Accumulating evidences have demonstrated that dsRNA can be released as a DAMP by damaged cells or a PAMP by invading viruses to initiate host immune activation. We and others have shown that dsRNA released by tissue damage activates and TLR3 and it is required for normal inflammation or skin regeneration (30, 65). Viral dsRNA or endogenous dsRNA (such as U1 RNA) released upon injury acts on keratinocytes through the mitochondrial MAVS pathway to produce IFNβ, leading to adaptive immune activation (2, 31, 66). Skin injury or infection strongly induces the expression of cathelicidin antimicrobial peptide expression in KCs (2, 67), and LL37 (the α-helical polypeptide derived from cathelicidin) forms pro-inflammatory nanocrystalline complex with dsRNA that potentiates pattern recognition receptor clustering and immune amplification (2, 68). Together these recent evidences have shown that dsRNA released upon infection or injury may synergize with the host antimicrobial peptide to initiate the autoimmune activation in psoriasis, and this dsRNA immune response in keratinocytes may explain the Koebner phenomenon and why viral infection and wounding triggers psoriasis.
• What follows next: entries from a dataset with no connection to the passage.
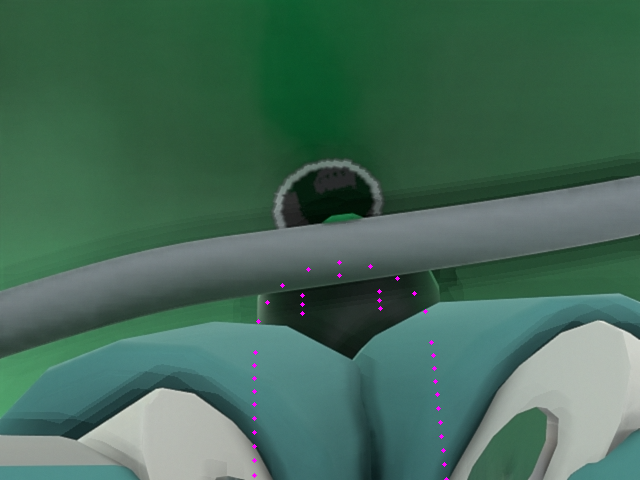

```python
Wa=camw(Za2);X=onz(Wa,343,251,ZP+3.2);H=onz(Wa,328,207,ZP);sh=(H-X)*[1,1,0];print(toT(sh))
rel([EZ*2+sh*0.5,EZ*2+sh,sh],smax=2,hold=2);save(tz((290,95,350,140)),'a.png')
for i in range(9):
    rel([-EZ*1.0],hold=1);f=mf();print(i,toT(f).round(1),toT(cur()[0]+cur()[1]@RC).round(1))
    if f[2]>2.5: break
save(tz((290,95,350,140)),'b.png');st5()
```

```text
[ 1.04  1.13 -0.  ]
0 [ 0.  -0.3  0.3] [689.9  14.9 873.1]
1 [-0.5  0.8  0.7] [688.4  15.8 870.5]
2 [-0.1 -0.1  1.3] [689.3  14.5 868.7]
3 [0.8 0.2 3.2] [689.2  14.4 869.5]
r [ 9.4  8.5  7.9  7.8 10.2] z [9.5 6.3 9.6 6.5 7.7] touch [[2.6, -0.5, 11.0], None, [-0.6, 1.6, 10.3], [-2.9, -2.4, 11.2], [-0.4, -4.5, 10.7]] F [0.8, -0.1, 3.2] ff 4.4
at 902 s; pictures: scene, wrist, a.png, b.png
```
Targeted Therapies for Psoriasis: Current Status and Future Developments

Psoriasis is not just a T cell mediated disease. New biological drugs targeting the TNF/IL-23/IL-17 pathways have shown to be safe and efficacious in recent psoriasis clinical trials (9, 19, 20). However, potential problems including lack of long term efficacy and rapid regain of psoriasis upon drug removal (22, 23, 25) suggest that inhibiting T cell activation is only effective to alleviate the disease symptoms but it cannot cure the disease. If the initiating factors such as type 1 IFNs are still active, and these factors can quickly re-initiate the inflammatory cascade and reactivate pathogenic T cells upon withdrawal of the T cell targeted therapy. In addition, studies has suggested that cytokines including type 1 IFNs, TNF, and IL17, are interwoven, and each of these cytokines is the cornerstones of an inflammatory triangle that drives the development and maintenance of psoriasis (69). Targeting one of these cytokines may affect the others. For example, patents treated with TNF blocking agents sometimes develop paradoxical psoriasis and this is resulted from an overproduction of IFNα from pDCs upon TNF inhibition (70–72). Together, these clinical observations indicate that inhibiting activation of the innate immune system of KCs or pDCs that initiates the autoimmune cascade may be needed in addition to targeted T cell therapy to prevent reoccurrence of the disease upon drug withdrawal. Targeting MAVS orTLR3 in KC to prevent IFNβ production from the skin epidermis is of great potential for future targeted therapy development to treat psoriasis.

Conclusion

Located at the skin surface, keratinocytes are constantly exposed to a variety of stimuli, and can secrete an array of cytokines, which function as secondary messengers connecting the innate immune with adaptive immune system. Type 1 IFNs, which are the essential mediator of autoimmunity and antivirus host defense, have emerged as an important initiating element in the immunopathology of autoimmune cascade and psoriasis. In contrast to dermal pDC which produce IFNα in response to ssRNA or DNA, keratinocytes express high levels of MAVS and TLR3 and therefore can sense self-dsRNA in the presence of antimicrobial peptide and to produce IFNβ. Production of Type 1 IFNs from these innate immune cells upon skin injury may explain the Koebner phenomenon, and this may also explain psoriasis triggered by other factors such as bacterial or viral infections as RNA or DNA released from pathogens will activate similar innate immune response. Future studies will be needed to develop targeted therapy to block the innate immune activation of these PRRs in keratinocytes, which may result in more sustainable interventions to treat psoriasis in addition to current T cell targeted therapies.

Author Contributions

The author confirms being the sole contributor of this work and has approved it for publication.

Conflict of Interest Statement

The author declares that the research was conducted in the absence of any commercial or financial relationships that could be construed as a potential conflict of interest.